In my limited experience of interacting with students, industry experts, peers, colleagues, friends and family members, there is some degree of acknowledgement and appreciation of this notion, but hardly any urgency. I think it’s more to do with social science than science i.e. why do we do what we do? What is the purpose which drives us? Is climate change a purpose driving our lives? Can it be? This is very doubtful and extremely ambitious.
In case of the current pandemic, the danger is fairly clear and near as compared to climate change. However, at the cost of sounding judgmental, I would say that so many people still do not wear masks. Does that explain anything? In my understanding, the danger of climate change is too distant and abstract to generate any urgency. If there is fire burning right next to my house, I will run for my life. That will be my natural reaction. But if I am told that there might be a huge fire miles away from my house progressing towards me, I might just order a pizza till I feel the heat! Procrastinating is a widespread issue.
The human mind is complicated and unpredictable.
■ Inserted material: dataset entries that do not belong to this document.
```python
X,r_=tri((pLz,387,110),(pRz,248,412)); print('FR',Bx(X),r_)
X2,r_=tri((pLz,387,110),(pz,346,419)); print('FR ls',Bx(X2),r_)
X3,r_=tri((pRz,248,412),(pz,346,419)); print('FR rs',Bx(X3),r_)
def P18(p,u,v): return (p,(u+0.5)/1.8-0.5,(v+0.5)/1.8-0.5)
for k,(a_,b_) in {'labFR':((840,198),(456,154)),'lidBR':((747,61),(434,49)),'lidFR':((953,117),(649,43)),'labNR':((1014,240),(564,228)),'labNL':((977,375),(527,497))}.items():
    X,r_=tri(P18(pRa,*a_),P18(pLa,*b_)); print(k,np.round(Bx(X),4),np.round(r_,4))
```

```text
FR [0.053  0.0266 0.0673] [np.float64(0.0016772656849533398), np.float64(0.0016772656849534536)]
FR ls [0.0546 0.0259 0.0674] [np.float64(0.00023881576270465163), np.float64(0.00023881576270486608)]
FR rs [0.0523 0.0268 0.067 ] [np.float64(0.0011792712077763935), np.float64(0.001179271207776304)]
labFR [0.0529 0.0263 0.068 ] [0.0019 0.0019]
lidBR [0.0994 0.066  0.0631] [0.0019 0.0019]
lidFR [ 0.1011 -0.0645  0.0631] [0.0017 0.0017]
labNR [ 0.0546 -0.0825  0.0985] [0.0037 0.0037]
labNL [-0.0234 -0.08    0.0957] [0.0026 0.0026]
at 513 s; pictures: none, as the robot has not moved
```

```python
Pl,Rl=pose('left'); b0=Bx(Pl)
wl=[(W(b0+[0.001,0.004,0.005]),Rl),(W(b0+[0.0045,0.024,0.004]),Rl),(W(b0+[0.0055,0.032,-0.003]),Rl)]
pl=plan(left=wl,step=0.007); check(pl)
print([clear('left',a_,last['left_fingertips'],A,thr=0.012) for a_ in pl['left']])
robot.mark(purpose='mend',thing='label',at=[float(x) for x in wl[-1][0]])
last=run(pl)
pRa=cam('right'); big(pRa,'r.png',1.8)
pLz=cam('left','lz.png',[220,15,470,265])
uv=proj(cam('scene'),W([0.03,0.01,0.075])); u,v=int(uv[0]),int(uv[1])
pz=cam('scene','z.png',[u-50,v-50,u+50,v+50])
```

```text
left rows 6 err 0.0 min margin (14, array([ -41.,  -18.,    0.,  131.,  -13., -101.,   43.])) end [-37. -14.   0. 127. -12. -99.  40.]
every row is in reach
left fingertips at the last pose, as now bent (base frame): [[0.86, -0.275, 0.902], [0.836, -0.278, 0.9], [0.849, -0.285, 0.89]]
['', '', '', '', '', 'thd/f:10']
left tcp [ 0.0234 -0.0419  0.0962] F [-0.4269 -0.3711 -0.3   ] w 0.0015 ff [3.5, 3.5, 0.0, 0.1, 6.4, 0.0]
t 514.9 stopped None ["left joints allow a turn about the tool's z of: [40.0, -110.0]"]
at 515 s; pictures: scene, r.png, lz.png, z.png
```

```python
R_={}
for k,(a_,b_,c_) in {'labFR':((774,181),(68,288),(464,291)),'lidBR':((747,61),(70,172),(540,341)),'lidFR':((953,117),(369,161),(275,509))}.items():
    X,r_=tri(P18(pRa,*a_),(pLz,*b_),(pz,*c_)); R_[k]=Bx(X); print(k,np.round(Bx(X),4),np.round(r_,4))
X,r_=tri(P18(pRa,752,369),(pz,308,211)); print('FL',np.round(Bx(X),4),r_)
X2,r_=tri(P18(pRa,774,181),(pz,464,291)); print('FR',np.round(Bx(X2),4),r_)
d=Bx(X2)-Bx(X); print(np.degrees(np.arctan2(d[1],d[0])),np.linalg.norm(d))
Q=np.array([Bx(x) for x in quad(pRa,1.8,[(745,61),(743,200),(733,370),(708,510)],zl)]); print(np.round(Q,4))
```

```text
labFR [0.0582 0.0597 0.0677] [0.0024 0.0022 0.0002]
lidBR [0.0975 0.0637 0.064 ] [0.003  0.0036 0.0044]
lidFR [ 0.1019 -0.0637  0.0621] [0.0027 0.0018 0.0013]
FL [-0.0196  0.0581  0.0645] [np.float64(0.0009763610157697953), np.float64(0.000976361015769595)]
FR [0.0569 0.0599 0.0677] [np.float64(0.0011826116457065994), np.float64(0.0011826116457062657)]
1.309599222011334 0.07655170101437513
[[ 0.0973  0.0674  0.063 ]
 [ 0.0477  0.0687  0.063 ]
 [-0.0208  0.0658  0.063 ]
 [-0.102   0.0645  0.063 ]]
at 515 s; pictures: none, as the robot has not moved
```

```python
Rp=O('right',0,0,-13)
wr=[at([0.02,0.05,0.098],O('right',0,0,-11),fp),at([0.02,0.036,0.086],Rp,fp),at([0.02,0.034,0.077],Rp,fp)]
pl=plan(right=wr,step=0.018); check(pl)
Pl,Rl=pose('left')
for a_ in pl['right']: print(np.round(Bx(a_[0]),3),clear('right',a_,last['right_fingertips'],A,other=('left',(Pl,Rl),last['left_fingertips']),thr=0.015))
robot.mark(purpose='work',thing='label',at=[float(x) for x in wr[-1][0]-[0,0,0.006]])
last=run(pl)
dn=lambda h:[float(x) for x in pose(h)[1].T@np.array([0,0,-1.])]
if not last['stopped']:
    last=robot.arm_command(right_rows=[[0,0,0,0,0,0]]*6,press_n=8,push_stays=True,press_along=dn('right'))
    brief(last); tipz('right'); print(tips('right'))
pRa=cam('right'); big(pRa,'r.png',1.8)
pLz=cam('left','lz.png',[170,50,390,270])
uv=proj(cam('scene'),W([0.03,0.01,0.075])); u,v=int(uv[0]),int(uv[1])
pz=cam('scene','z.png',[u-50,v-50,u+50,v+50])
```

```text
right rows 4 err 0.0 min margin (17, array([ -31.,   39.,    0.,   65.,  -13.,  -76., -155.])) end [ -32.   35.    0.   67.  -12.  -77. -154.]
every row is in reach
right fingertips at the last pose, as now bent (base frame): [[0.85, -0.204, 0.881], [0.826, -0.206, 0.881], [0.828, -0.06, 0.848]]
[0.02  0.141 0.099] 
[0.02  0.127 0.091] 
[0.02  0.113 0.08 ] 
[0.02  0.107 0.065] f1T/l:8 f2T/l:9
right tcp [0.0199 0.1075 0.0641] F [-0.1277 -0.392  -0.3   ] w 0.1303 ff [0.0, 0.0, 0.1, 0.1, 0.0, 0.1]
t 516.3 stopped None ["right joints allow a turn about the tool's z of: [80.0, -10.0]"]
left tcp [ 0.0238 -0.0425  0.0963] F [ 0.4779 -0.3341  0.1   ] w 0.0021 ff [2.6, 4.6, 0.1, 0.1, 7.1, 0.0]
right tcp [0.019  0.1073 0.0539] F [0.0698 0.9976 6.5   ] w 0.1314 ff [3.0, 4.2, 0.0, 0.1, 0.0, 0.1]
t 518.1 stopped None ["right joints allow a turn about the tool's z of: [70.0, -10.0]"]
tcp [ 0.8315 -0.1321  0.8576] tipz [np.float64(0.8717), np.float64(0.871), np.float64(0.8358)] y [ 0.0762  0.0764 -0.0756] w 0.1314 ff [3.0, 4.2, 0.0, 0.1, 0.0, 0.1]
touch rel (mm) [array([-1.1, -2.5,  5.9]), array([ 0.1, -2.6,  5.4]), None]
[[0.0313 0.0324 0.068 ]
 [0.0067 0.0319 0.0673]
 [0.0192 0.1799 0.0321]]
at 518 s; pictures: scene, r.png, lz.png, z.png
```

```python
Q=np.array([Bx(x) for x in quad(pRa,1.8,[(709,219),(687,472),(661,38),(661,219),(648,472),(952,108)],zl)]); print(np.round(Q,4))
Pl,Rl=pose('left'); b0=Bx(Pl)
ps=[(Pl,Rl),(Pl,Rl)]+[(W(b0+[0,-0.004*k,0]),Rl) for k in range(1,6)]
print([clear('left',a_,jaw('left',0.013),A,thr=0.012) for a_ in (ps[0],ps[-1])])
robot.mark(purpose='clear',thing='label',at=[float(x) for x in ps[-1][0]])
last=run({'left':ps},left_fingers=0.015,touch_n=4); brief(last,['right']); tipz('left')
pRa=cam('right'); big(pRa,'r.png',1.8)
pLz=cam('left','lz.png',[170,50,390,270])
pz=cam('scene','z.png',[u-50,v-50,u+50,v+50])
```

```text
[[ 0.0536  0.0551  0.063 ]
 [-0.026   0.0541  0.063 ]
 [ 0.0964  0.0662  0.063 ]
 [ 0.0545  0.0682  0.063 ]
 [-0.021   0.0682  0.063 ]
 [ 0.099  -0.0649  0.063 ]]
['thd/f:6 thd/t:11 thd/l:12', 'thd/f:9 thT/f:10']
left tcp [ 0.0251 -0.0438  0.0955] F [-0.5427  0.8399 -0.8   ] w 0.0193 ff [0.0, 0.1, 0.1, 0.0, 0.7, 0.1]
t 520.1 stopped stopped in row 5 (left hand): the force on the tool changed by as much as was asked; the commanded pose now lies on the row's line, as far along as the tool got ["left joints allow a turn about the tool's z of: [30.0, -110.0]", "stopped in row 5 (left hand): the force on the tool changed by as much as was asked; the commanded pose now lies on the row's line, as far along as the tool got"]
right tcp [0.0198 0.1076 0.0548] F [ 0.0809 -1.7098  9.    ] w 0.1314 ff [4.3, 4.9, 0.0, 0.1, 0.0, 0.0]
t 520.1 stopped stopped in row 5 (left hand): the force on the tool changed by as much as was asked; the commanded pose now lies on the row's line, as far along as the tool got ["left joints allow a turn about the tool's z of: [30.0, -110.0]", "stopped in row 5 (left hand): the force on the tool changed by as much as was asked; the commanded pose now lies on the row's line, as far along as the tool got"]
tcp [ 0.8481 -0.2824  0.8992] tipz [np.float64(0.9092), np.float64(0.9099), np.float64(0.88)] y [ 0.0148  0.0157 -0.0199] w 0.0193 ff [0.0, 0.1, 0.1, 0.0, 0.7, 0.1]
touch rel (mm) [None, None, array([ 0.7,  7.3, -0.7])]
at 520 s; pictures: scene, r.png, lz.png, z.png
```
Culturally, we do think long-term but the maximum length of our ‘long-term’ is mostly our own lifetime and for our future generations, we focus on creating wealth so that money can solve all their problems. Today, if the water is not clean, one can buy it. Tomorrow, one may be buying air too. Last week, I was on an overnight train journey where two families were fighting for the ‘lower berth’ of the train; each one claimed to have paid for it. In such daily matters, how will the broader, overwhelming, abstract issue of climate change find its place?
I am not an expert in climate science nor do I advocate for or against it. I know very little about it and I am an ardent believer of the philosophy – to each, her own. However, the only thing that does not make sense to me at different levels, logical and emotional, is the fierce promotion of the notion that happiness lies in over-consumption. As a management teacher, I may not be expected to talk this way but the more I meet people, the stronger I feel that happiness can hardly be derived from consuming too much.
Given a choice between owning five branded shirts versus two hand-made ones where you know who made your clothes and you are certain that the artisan got the right price for her creation – which option will my daughter pick? I don’t know about climate change but at least my future generation should be able to make the right choice.
This is why Going Slow could be the better way forward. Incidentally, it might also help in fighting our own individual-level existential crisis as well as the macro-level climate crisis.